Ruth Melcer (88) hatte zuvor nie öffentlich über ihre Erlebnisse gesprochen, war aber von dem jungen Autor so angetan, dass sie für ihn eine Ausnahme machte. Sie war ebenfalls in Auschwitz und fiel dort genau wie Christa Rose durch ihre blauen Augen und langen blonden Haare auf. Dank einer SS-Aufseherin mit dem Namen Ruth, die sie bemutterte, überlebte sie. Von ihr bekam sie Kleidung und Schuhe von Kindern, die zuvor vergast worden waren.
Als fünfte Holocaust-Zeitzeugin und -Überlebende war Edith Erbrich (86) persönlich in Detmold vor Ort. Im Gespräch mit Pawellek schilderte sie ihre berührende Lebensgeschichte bis zur Befreiung des Ghettos Theresienstadt. Ihr Vater war Jude, ihre Mutter Christin und so galt sie als „Mischling ersten Grades“.

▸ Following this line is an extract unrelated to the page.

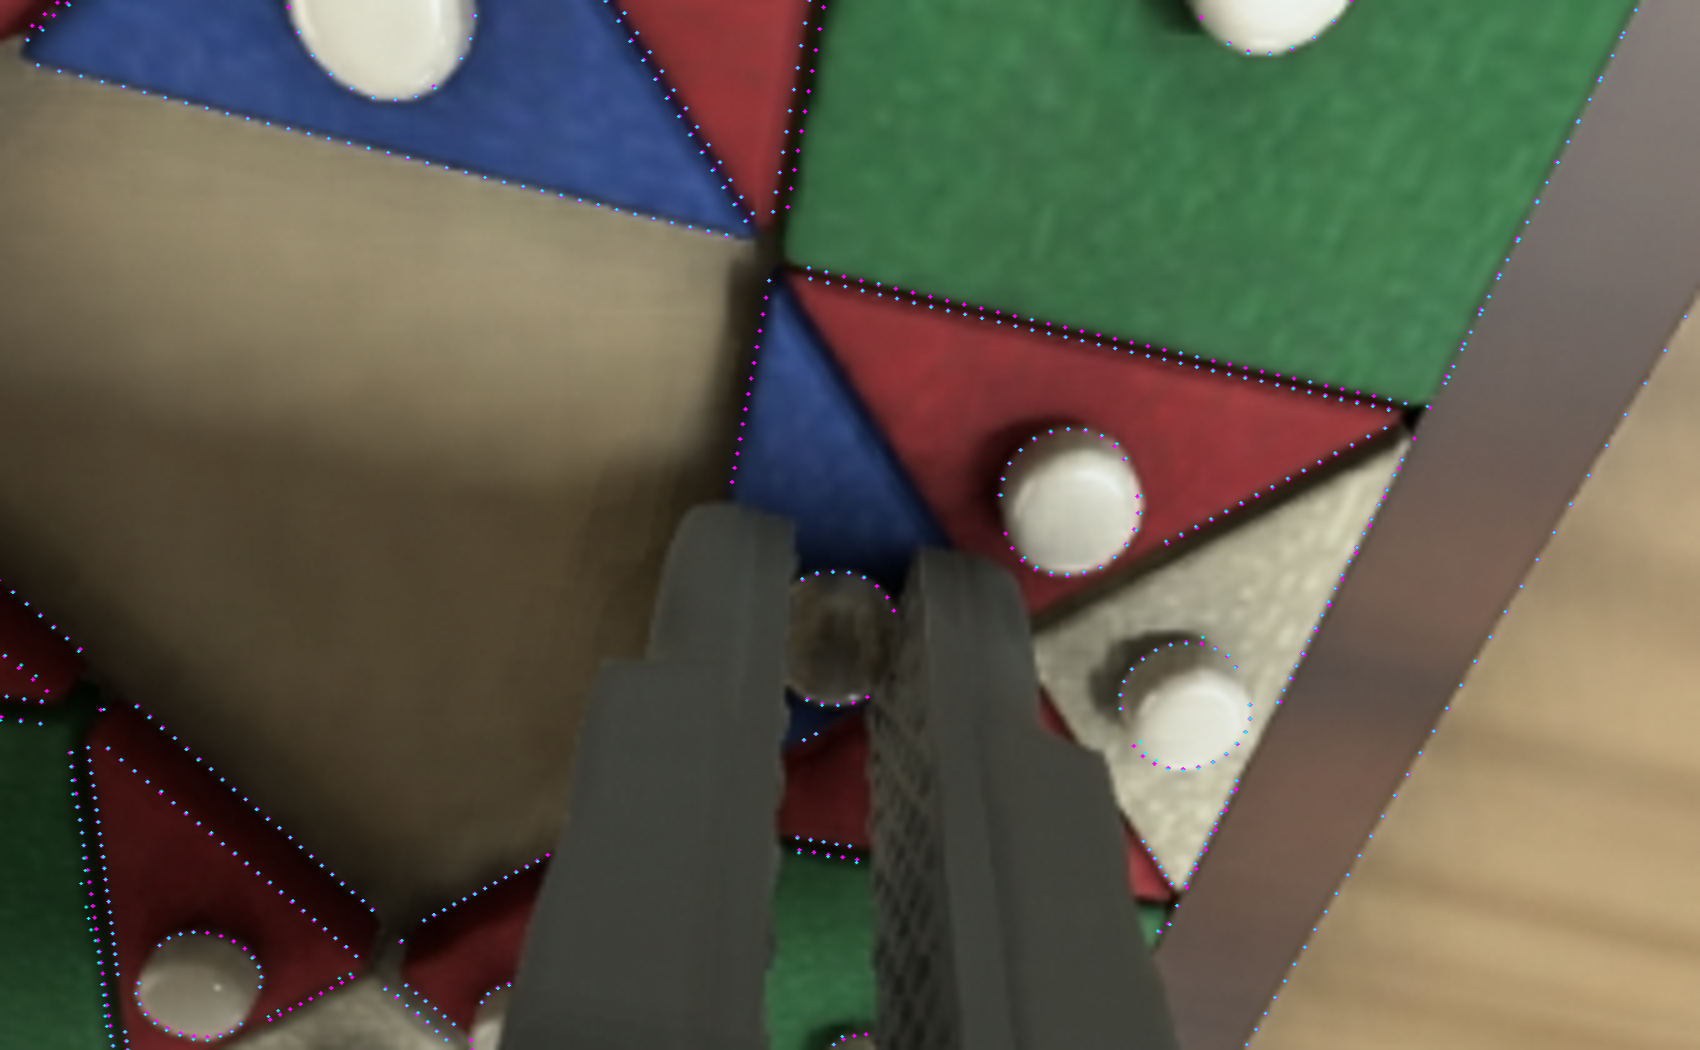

Gemeinsam mit dem Vater und ihrer Schwester wurde sie von Frankfurt am Main nach Theresienstadt deportiert. Die Mutter blieb allein zurück. Erbrichs Vater warf während der Fahrt an die Mutter adressierte Postkarten aus dem Viehwaggon, in dem rund 40 Menschen eingepfercht waren.
Alle kamen an und existieren noch heute. Erbrich überlebte Theresienstadt, musste dort allerdings schockierende Situationen ertragen. Menschen seien beim Appell tot umgefallen und sie wäre von ihrer Schwester und dem Vater getrennt gewesen, erzählte sie den gebannt lauschenden Gästen.
„Wir wurden alle Haare abgeschnitten und ich musste den ganzen Tag mit einer Zahnbürste den Boden schrubben. Meine Schwester kam in einen Arbeitstrupp und musste dabei helfen, tote Menschen, die mit einem Waggon ankamen, auszuladen“, ergänzte Erbrich.
Der wichtigste Moment in ihrem Leben sei die Befreiung am 8. Mai 1945 gewesen, da sie am 9. Mai schon für die Gaskammer vorgesehen gewesen wäre. Mit einem Leiterwagen kämpften ihr Vater, ihre Schwester und sie sich durch nach Frankfurt. „Das hat sehr lange gedauert, aber die Freude war umso größer, als wir an der Uhlandstraße ankamen und dort auf der Straße unsere lebende Mutter sahen“, sagte Erbrich.
Das zweite besondere Ereignis in ihrem Leben sei ihre Hochzeit gewesen, so Erbrich. Nun hoffe sie eindringlich, dass so eine Zeit nie wieder kommen möge. „Ich habe das Weinen leider verlernt“, betonte sie zum Abschluss der Lesung.